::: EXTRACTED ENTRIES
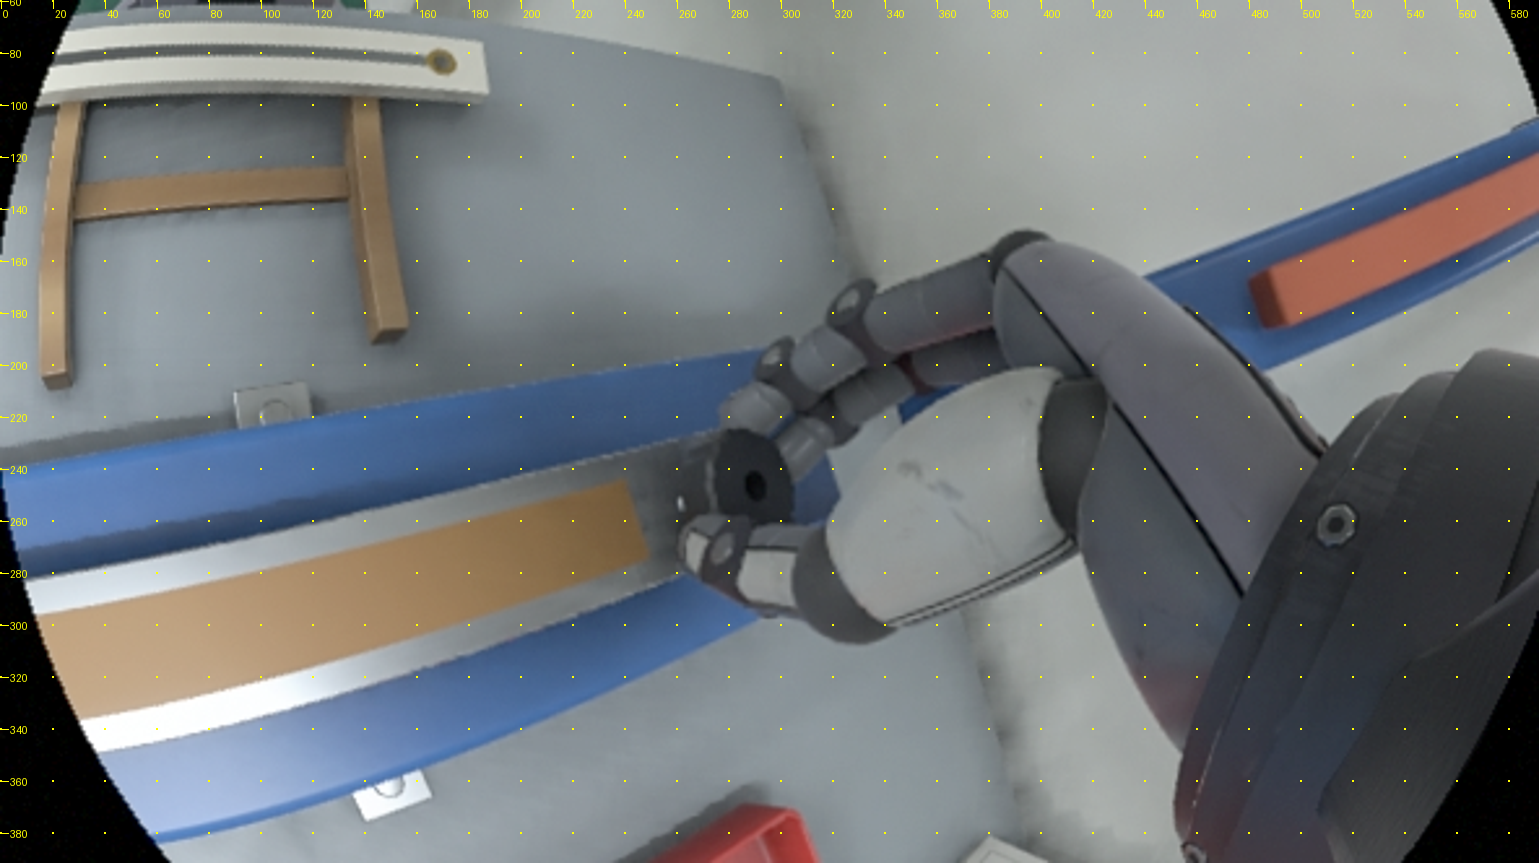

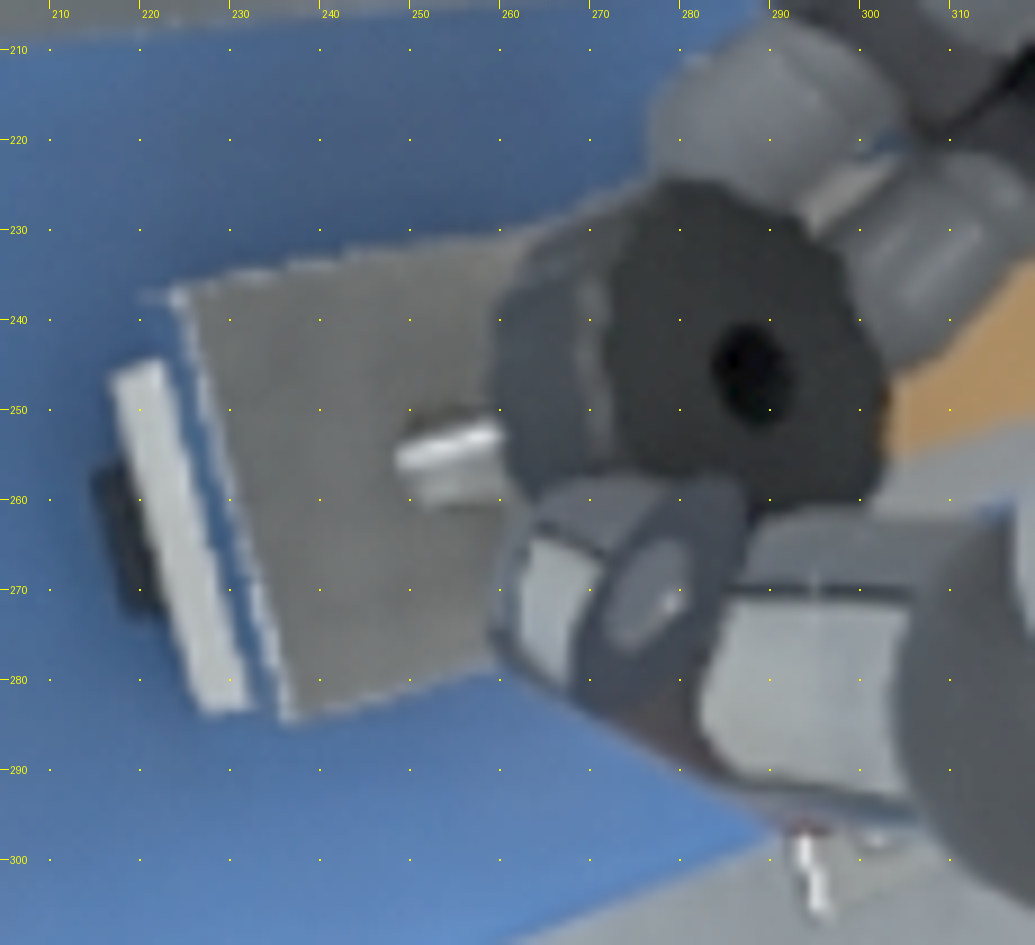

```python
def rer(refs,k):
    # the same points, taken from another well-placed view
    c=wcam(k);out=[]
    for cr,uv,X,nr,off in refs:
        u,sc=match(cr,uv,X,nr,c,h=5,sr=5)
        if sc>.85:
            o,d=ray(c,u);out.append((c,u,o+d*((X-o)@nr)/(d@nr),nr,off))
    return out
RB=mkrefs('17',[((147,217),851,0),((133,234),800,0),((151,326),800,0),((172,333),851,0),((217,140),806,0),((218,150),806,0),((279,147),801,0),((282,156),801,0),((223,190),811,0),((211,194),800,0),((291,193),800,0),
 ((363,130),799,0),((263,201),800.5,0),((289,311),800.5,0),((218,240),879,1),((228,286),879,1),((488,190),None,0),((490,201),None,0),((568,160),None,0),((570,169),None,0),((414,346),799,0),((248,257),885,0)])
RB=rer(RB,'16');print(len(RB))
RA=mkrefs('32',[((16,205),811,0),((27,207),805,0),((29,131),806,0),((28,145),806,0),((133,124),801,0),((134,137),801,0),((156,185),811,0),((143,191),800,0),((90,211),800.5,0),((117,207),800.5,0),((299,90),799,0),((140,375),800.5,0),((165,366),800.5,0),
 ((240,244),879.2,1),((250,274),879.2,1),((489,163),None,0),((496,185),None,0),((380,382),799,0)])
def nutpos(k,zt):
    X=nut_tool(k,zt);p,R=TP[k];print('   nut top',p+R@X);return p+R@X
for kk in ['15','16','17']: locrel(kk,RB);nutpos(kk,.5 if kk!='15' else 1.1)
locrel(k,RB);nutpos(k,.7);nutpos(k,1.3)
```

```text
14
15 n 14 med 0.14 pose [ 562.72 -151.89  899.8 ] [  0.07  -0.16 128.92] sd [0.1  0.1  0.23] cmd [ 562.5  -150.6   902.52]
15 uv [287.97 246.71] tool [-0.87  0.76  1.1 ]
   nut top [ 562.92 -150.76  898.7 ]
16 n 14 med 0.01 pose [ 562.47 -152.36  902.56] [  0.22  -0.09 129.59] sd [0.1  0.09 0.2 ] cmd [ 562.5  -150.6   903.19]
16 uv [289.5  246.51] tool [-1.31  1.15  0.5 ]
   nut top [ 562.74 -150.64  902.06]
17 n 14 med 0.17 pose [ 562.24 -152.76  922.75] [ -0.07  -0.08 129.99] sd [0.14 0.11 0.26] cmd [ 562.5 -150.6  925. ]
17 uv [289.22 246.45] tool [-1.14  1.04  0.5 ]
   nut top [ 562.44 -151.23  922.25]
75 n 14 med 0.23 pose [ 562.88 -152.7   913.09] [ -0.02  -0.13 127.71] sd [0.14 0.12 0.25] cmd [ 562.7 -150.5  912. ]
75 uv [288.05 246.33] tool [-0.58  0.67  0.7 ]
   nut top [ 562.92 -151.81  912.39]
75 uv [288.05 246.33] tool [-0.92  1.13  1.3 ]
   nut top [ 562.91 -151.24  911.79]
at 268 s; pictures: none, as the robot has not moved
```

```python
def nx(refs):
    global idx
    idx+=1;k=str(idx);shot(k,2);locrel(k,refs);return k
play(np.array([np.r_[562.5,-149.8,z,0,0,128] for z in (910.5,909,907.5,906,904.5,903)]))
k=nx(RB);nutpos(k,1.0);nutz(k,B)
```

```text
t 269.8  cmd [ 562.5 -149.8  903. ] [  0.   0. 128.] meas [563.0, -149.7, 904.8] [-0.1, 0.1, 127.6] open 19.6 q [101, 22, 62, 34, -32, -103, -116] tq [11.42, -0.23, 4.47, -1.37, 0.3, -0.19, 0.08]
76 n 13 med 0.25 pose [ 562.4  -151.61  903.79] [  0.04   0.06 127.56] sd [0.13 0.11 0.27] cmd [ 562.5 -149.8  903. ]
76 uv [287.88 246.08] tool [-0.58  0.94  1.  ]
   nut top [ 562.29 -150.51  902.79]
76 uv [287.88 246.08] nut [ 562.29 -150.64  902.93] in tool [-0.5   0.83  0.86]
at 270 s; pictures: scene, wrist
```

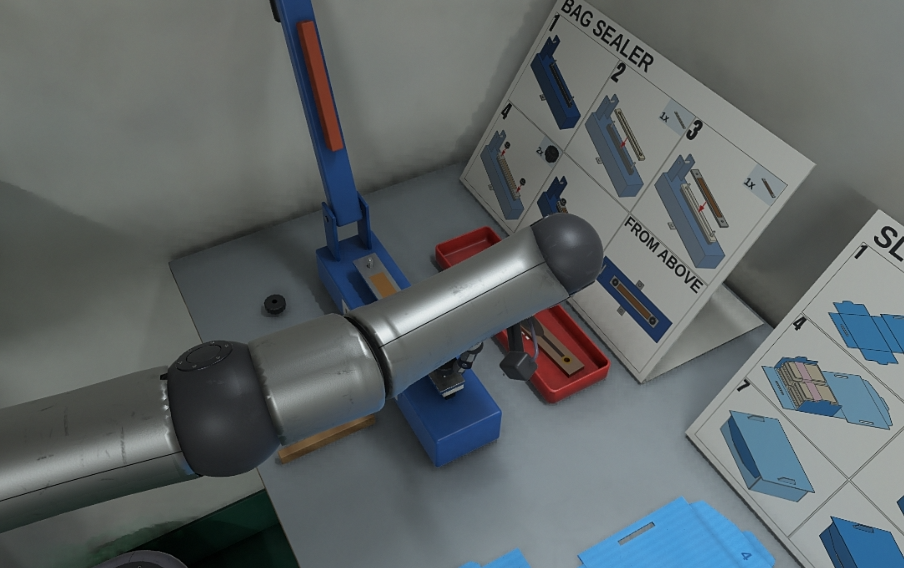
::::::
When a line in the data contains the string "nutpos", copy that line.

def nutpos(k,zt):
for kk in ['15','16','17']: locrel(kk,RB);nutpos(kk,.5 if kk!='15' else 1.1)
locrel(k,RB);nutpos(k,.7);nutpos(k,1.3)
k=nx(RB);nutpos(k,1.0);nutz(k,B)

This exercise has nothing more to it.